Turgut Çamer

turgutcamer@hotmail.com

İT! - SÜNNET! - KÜL!

2682

Değerli okurlarım bu yazımda ayni havayı teneffüs etmekten hicap duyduğum insanlardan söz edeceğim.

***

İT! : Ne acıdır ki ülkemizin kurucusu Atatürk`ümüzden yana olanlara "Mustafa Kemal`in itleri" diyebiliyor.

Kim mi?

Gelibolu Gazi Süleyman Paşa Camisi imamı Mehmet Mutlu... `Halkı kin ve düşmanlığa tahrik edip` açıkça Cumhuriyetimize meydan okumuştur. Bu hakaret ve suçun bedeli, o vicdansız sözde din adamı kılıklı meczuba mutlaka ödetilmelidir. Ödetecek olanlar da Cumhuriyetimizin savcıları olduğuna göre, onları hep birlikte göreve davet etmek de hakkımız.

Haydi, Sayın Savcılar görev sizin... Bu meczuba haddini bildirin de görelim.

*

SÜNNET! : AKP Ordu Milletvekili Şenel Yediyıldız, Kabataş ilçesinde partililerle bir araya geliyor. 2023 Seçimleri için ağzından çıkanları okuyalım: "Biz Elhamdülillah Müslümanız. Bu gün geldik yarın gideceğiz. Gittiğimizde de yaptıklarımızın hesabını vereceğiz. Zannetmeyin ki ben verdiğim `oy`un hesabını vermeyeceğim. Samimiyetle söylüyorum daha fazla vereceksiniz."

Bu vekil bir nikahta da şöyle konuşuyor: "Sayın Cumhurbaşkanımızın sünnetini yerine getirmeden de nikah defterini vermek istemiyorum."

O ifadeler Hz. Muhammedin yaşamı boyunca yerine getirdiği örnek davranışlar ve yol gösterici sözlerinin bütünü anlamına gelen "sünnet" kavramının bu şekilde kullanılması uygun mu?

*Bu laflar da kendini bilmezliğin, hadsizliğin arşa çıkmış hali değil mi?

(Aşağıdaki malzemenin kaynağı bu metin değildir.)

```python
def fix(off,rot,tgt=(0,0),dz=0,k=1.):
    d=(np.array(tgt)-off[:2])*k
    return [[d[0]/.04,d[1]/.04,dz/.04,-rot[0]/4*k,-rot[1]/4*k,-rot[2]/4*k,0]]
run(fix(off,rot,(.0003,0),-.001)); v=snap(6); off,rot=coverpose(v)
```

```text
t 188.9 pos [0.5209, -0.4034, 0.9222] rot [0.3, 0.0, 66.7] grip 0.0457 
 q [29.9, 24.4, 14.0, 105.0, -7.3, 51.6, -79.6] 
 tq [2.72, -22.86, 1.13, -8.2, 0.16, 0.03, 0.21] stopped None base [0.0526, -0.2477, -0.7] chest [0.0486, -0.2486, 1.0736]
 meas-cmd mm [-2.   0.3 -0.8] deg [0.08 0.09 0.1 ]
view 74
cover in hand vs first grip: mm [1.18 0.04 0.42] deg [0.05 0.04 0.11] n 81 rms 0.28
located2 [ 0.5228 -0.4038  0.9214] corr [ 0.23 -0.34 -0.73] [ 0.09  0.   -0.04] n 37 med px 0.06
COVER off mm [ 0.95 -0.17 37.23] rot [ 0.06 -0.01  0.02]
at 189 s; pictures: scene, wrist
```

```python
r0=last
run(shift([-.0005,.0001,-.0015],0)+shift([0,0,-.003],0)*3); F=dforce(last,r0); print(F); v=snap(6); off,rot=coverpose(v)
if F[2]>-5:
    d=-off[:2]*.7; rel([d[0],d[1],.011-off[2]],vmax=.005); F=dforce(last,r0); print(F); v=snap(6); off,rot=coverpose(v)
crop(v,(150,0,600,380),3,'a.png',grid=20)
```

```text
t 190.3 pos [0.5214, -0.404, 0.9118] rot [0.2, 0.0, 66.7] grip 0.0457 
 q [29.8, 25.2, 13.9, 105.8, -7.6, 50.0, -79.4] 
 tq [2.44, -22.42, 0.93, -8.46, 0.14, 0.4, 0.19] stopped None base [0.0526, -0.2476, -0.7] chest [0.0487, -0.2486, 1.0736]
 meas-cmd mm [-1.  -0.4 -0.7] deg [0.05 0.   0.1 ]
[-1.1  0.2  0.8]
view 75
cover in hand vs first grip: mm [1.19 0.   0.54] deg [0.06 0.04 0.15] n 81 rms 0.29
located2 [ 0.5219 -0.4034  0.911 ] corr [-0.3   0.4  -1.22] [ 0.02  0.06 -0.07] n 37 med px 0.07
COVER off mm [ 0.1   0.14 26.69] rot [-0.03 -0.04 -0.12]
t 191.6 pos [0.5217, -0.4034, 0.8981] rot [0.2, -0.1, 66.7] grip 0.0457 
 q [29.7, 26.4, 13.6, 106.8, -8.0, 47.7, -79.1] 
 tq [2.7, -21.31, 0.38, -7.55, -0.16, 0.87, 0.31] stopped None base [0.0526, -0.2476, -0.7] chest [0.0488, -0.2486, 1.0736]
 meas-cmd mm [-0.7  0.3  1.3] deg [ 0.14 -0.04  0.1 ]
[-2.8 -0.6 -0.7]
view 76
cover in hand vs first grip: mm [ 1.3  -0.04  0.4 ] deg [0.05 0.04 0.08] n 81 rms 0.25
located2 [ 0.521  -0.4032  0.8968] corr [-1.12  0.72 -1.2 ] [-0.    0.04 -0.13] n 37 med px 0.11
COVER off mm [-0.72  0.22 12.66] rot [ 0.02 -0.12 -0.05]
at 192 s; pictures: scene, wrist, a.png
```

Devletimizin din işlerinden sorumlu Diyanet İşleri Başkanı (DİB) Ali Erbaş efendiye okkalı bir soru soralım. Soyadı `Yediyıldız` olan vekile niye iki çift laf etmiyorsun? Etmeyeceksen, sen de ayni fikirdeyim mi diyorsun? Sizler gibi düşünenler nasıl oluyor da Recep Tayyip Erdoğan`ı adeta haşa Peygamber ilan edebiliyorsunuz!?

Bay Erbaş`a bir soru daha; 2. Dünya Savaşı sırasında silahlarımız camilere gizlenip güvence altına alınmış olmasına rağmen "Camiler ahır oldu, ot deposu yapıldı, minareler yıkıldı" denilerek Atatürk dönemini kötüleyip halkımızı kışkırtmaya kalkışanlara karşı niçin bir laf etmiyor, dut yemiş bülbül gibi susuyor, tarihsel gerçekler öyle değil diye sesinizi duyurmuyorsunuz?

*

KÜL! : AKP Çorum Milletvekili Av. Oğuzhan KAYA yaklaşık iki yıl önce 17 Aralık 2019`da sabitlenmiş Tweet`inde neler demiş önce onu okuyalım:

"Ölümü ölümle korkutacağız. Ölürsek te milletimiz ile beraber adam gibi öleceğiz, diyen Sn. Recep Tayyip Erdoğan gibi bir lidere sahip bir millete, kimse kefen biçmesin, biçtikleri kefenleri kendilerine giydirir, kazdıkları hendekleri ve çukurları kendilerine mezar ederiz."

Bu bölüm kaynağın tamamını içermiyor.